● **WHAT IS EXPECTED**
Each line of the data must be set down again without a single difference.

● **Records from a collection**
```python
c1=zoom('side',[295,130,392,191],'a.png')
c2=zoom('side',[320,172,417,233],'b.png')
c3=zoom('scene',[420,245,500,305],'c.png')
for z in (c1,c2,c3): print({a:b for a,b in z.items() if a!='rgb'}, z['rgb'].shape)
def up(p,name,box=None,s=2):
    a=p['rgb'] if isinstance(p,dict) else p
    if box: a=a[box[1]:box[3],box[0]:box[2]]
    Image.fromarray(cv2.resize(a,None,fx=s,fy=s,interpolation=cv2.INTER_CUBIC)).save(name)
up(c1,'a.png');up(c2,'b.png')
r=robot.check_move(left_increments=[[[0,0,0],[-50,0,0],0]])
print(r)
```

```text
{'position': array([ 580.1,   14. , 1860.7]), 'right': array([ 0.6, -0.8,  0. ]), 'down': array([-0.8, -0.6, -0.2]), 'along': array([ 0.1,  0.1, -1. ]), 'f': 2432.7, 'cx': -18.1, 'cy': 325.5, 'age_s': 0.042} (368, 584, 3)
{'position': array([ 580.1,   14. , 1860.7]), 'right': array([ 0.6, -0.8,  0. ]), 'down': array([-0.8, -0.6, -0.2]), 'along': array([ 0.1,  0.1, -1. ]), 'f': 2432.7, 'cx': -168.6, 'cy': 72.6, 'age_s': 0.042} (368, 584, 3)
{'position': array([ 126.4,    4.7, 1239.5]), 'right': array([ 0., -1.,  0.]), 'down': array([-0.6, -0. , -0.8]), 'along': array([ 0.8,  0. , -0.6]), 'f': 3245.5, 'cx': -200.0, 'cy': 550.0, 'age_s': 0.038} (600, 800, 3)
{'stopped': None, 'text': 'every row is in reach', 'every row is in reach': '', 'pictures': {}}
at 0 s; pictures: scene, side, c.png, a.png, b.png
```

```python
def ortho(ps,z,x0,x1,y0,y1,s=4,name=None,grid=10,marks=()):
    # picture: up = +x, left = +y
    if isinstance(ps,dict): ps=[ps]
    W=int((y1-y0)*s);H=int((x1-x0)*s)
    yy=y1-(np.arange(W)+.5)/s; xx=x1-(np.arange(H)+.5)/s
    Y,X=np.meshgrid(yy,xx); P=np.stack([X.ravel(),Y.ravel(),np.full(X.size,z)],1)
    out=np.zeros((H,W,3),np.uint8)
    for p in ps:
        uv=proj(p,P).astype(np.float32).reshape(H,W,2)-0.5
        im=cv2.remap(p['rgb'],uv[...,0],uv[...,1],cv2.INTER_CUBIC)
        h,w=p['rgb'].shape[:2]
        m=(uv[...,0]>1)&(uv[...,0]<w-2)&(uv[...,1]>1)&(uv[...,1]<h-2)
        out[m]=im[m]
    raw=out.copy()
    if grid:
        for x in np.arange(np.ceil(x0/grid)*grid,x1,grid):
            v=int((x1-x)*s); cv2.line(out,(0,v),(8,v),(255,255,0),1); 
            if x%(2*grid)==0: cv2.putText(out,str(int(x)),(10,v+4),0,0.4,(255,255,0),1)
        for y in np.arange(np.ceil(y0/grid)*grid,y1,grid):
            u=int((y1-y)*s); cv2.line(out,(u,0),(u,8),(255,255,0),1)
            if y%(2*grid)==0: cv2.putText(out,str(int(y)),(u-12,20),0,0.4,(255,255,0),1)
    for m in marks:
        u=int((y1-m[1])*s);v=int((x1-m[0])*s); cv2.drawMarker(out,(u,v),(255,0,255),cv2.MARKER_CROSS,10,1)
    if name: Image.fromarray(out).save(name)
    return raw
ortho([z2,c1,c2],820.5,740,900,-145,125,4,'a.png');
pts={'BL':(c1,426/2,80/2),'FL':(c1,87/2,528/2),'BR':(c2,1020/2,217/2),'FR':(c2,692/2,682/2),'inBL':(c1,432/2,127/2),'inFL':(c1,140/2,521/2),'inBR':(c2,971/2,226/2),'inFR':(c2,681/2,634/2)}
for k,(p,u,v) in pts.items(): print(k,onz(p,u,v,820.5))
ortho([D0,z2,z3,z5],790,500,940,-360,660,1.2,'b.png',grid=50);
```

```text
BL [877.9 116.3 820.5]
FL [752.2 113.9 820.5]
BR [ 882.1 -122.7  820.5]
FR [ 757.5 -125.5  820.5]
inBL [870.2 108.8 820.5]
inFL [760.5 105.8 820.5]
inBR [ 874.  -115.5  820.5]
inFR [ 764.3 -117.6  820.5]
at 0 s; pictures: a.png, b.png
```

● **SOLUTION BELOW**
```python
c1=zoom('side',[295,130,392,191],'a.png')
c2=zoom('side',[320,172,417,233],'b.png')
c3=zoom('scene',[420,245,500,305],'c.png')
for z in (c1,c2,c3): print({a:b for a,b in z.items() if a!='rgb'}, z['rgb'].shape)
def up(p,name,box=None,s=2):
    a=p['rgb'] if isinstance(p,dict) else p
    if box: a=a[box[1]:box[3],box[0]:box[2]]
    Image.fromarray(cv2.resize(a,None,fx=s,fy=s,interpolation=cv2.INTER_CUBIC)).save(name)
up(c1,'a.png');up(c2,'b.png')
r=robot.check_move(left_increments=[[[0,0,0],[-50,0,0],0]])
print(r)
```

```text
{'position': array([ 580.1,   14. , 1860.7]), 'right': array([ 0.6, -0.8,  0. ]), 'down': array([-0.8, -0.6, -0.2]), 'along': array([ 0.1,  0.1, -1. ]), 'f': 2432.7, 'cx': -18.1, 'cy': 325.5, 'age_s': 0.042} (368, 584, 3)
{'position': array([ 580.1,   14. , 1860.7]), 'right': array([ 0.6, -0.8,  0. ]), 'down': array([-0.8, -0.6, -0.2]), 'along': array([ 0.1,  0.1, -1. ]), 'f': 2432.7, 'cx': -168.6, 'cy': 72.6, 'age_s': 0.042} (368, 584, 3)
{'position': array([ 126.4,    4.7, 1239.5]), 'right': array([ 0., -1.,  0.]), 'down': array([-0.6, -0. , -0.8]), 'along': array([ 0.8,  0. , -0.6]), 'f': 3245.5, 'cx': -200.0, 'cy': 550.0, 'age_s': 0.038} (600, 800, 3)
{'stopped': None, 'text': 'every row is in reach', 'every row is in reach': '', 'pictures': {}}
at 0 s; pictures: scene, side, c.png, a.png, b.png
```

```python
def ortho(ps,z,x0,x1,y0,y1,s=4,name=None,grid=10,marks=()):
    # picture: up = +x, left = +y
    if isinstance(ps,dict): ps=[ps]
    W=int((y1-y0)*s);H=int((x1-x0)*s)
    yy=y1-(np.arange(W)+.5)/s; xx=x1-(np.arange(H)+.5)/s
    Y,X=np.meshgrid(yy,xx); P=np.stack([X.ravel(),Y.ravel(),np.full(X.size,z)],1)
    out=np.zeros((H,W,3),np.uint8)
    for p in ps:
        uv=proj(p,P).astype(np.float32).reshape(H,W,2)-0.5
        im=cv2.remap(p['rgb'],uv[...,0],uv[...,1],cv2.INTER_CUBIC)
        h,w=p['rgb'].shape[:2]
        m=(uv[...,0]>1)&(uv[...,0]<w-2)&(uv[...,1]>1)&(uv[...,1]<h-2)
        out[m]=im[m]
    raw=out.copy()
    if grid:
        for x in np.arange(np.ceil(x0/grid)*grid,x1,grid):
            v=int((x1-x)*s); cv2.line(out,(0,v),(8,v),(255,255,0),1); 
            if x%(2*grid)==0: cv2.putText(out,str(int(x)),(10,v+4),0,0.4,(255,255,0),1)
        for y in np.arange(np.ceil(y0/grid)*grid,y1,grid):
            u=int((y1-y)*s); cv2.line(out,(u,0),(u,8),(255,255,0),1)
            if y%(2*grid)==0: cv2.putText(out,str(int(y)),(u-12,20),0,0.4,(255,255,0),1)
    for m in marks:
        u=int((y1-m[1])*s);v=int((x1-m[0])*s); cv2.drawMarker(out,(u,v),(255,0,255),cv2.MARKER_CROSS,10,1)
    if name: Image.fromarray(out).save(name)
    return raw
ortho([z2,c1,c2],820.5,740,900,-145,125,4,'a.png');
pts={'BL':(c1,426/2,80/2),'FL':(c1,87/2,528/2),'BR':(c2,1020/2,217/2),'FR':(c2,692/2,682/2),'inBL':(c1,432/2,127/2),'inFL':(c1,140/2,521/2),'inBR':(c2,971/2,226/2),'inFR':(c2,681/2,634/2)}
for k,(p,u,v) in pts.items(): print(k,onz(p,u,v,820.5))
ortho([D0,z2,z3,z5],790,500,940,-360,660,1.2,'b.png',grid=50);
```

```text
BL [877.9 116.3 820.5]
FL [752.2 113.9 820.5]
BR [ 882.1 -122.7  820.5]
FR [ 757.5 -125.5  820.5]
inBL [870.2 108.8 820.5]
inFL [760.5 105.8 820.5]
inBR [ 874.  -115.5  820.5]
inFR [ 764.3 -117.6  820.5]
at 0 s; pictures: a.png, b.png
```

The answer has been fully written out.